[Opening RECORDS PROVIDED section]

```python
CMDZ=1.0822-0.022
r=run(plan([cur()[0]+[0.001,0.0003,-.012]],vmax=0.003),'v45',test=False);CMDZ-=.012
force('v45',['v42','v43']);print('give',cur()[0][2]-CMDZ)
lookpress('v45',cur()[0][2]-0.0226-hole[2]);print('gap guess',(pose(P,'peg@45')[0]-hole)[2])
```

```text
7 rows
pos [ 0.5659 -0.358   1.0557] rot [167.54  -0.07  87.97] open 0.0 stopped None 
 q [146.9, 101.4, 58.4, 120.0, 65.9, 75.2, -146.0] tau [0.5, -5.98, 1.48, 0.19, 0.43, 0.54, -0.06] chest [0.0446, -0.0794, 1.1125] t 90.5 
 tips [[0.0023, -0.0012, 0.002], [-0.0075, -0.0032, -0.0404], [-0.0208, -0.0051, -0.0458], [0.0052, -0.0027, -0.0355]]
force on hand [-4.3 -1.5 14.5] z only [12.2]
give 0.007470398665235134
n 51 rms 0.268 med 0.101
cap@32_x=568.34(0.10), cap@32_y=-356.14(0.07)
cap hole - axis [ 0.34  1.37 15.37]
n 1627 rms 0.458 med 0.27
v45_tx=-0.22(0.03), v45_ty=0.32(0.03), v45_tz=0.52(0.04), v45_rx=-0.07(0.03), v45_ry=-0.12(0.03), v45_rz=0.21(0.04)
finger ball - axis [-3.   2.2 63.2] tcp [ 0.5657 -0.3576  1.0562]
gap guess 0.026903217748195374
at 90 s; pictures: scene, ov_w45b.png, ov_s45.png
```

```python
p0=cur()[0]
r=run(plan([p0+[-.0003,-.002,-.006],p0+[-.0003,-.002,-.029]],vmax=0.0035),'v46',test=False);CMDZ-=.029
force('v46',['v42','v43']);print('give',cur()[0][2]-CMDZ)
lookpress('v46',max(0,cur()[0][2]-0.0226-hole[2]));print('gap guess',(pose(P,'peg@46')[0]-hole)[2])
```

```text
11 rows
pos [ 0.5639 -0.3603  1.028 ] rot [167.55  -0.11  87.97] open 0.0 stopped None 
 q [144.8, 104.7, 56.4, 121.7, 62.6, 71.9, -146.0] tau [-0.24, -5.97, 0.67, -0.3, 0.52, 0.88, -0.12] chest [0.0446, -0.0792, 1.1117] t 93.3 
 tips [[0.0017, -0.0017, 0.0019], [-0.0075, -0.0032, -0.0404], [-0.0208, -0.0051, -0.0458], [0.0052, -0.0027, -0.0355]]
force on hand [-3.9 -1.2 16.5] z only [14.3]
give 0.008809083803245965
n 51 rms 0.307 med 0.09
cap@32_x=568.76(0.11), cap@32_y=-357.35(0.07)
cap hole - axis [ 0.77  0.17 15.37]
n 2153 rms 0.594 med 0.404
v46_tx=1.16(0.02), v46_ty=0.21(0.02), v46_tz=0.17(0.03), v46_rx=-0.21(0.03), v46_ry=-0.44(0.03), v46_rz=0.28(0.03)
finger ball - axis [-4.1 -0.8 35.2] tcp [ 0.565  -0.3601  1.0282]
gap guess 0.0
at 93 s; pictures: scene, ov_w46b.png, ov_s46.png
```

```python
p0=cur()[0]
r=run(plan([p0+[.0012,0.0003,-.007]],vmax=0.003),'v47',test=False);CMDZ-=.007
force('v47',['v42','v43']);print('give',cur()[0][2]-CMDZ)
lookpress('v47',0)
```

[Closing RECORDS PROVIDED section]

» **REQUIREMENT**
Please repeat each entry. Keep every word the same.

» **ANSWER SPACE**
```python
CMDZ=1.0822-0.022
r=run(plan([cur()[0]+[0.001,0.0003,-.012]],vmax=0.003),'v45',test=False);CMDZ-=.012
force('v45',['v42','v43']);print('give',cur()[0][2]-CMDZ)
lookpress('v45',cur()[0][2]-0.0226-hole[2]);print('gap guess',(pose(P,'peg@45')[0]-hole)[2])
```

```text
7 rows
pos [ 0.5659 -0.358   1.0557] rot [167.54  -0.07  87.97] open 0.0 stopped None 
 q [146.9, 101.4, 58.4, 120.0, 65.9, 75.2, -146.0] tau [0.5, -5.98, 1.48, 0.19, 0.43, 0.54, -0.06] chest [0.0446, -0.0794, 1.1125] t 90.5 
 tips [[0.0023, -0.0012, 0.002], [-0.0075, -0.0032, -0.0404], [-0.0208, -0.0051, -0.0458], [0.0052, -0.0027, -0.0355]]
force on hand [-4.3 -1.5 14.5] z only [12.2]
give 0.007470398665235134
n 51 rms 0.268 med 0.101
cap@32_x=568.34(0.10), cap@32_y=-356.14(0.07)
cap hole - axis [ 0.34  1.37 15.37]
n 1627 rms 0.458 med 0.27
v45_tx=-0.22(0.03), v45_ty=0.32(0.03), v45_tz=0.52(0.04), v45_rx=-0.07(0.03), v45_ry=-0.12(0.03), v45_rz=0.21(0.04)
finger ball - axis [-3.   2.2 63.2] tcp [ 0.5657 -0.3576  1.0562]
gap guess 0.026903217748195374
at 90 s; pictures: scene, ov_w45b.png, ov_s45.png
```

```python
p0=cur()[0]
r=run(plan([p0+[-.0003,-.002,-.006],p0+[-.0003,-.002,-.029]],vmax=0.0035),'v46',test=False);CMDZ-=.029
force('v46',['v42','v43']);print('give',cur()[0][2]-CMDZ)
lookpress('v46',max(0,cur()[0][2]-0.0226-hole[2]));print('gap guess',(pose(P,'peg@46')[0]-hole)[2])
```

```text
11 rows
pos [ 0.5639 -0.3603  1.028 ] rot [167.55  -0.11  87.97] open 0.0 stopped None 
 q [144.8, 104.7, 56.4, 121.7, 62.6, 71.9, -146.0] tau [-0.24, -5.97, 0.67, -0.3, 0.52, 0.88, -0.12] chest [0.0446, -0.0792, 1.1117] t 93.3 
 tips [[0.0017, -0.0017, 0.0019], [-0.0075, -0.0032, -0.0404], [-0.0208, -0.0051, -0.0458], [0.0052, -0.0027, -0.0355]]
force on hand [-3.9 -1.2 16.5] z only [14.3]
give 0.008809083803245965
n 51 rms 0.307 med 0.09
cap@32_x=568.76(0.11), cap@32_y=-357.35(0.07)
cap hole - axis [ 0.77  0.17 15.37]
n 2153 rms 0.594 med 0.404
v46_tx=1.16(0.02), v46_ty=0.21(0.02), v46_tz=0.17(0.03), v46_rx=-0.21(0.03), v46_ry=-0.44(0.03), v46_rz=0.28(0.03)
finger ball - axis [-4.1 -0.8 35.2] tcp [ 0.565  -0.3601  1.0282]
gap guess 0.0
at 93 s; pictures: scene, ov_w46b.png, ov_s46.png
```

```python
p0=cur()[0]
r=run(plan([p0+[.0012,0.0003,-.007]],vmax=0.003),'v47',test=False);CMDZ-=.007
force('v47',['v42','v43']);print('give',cur()[0][2]-CMDZ)
lookpress('v47',0)
```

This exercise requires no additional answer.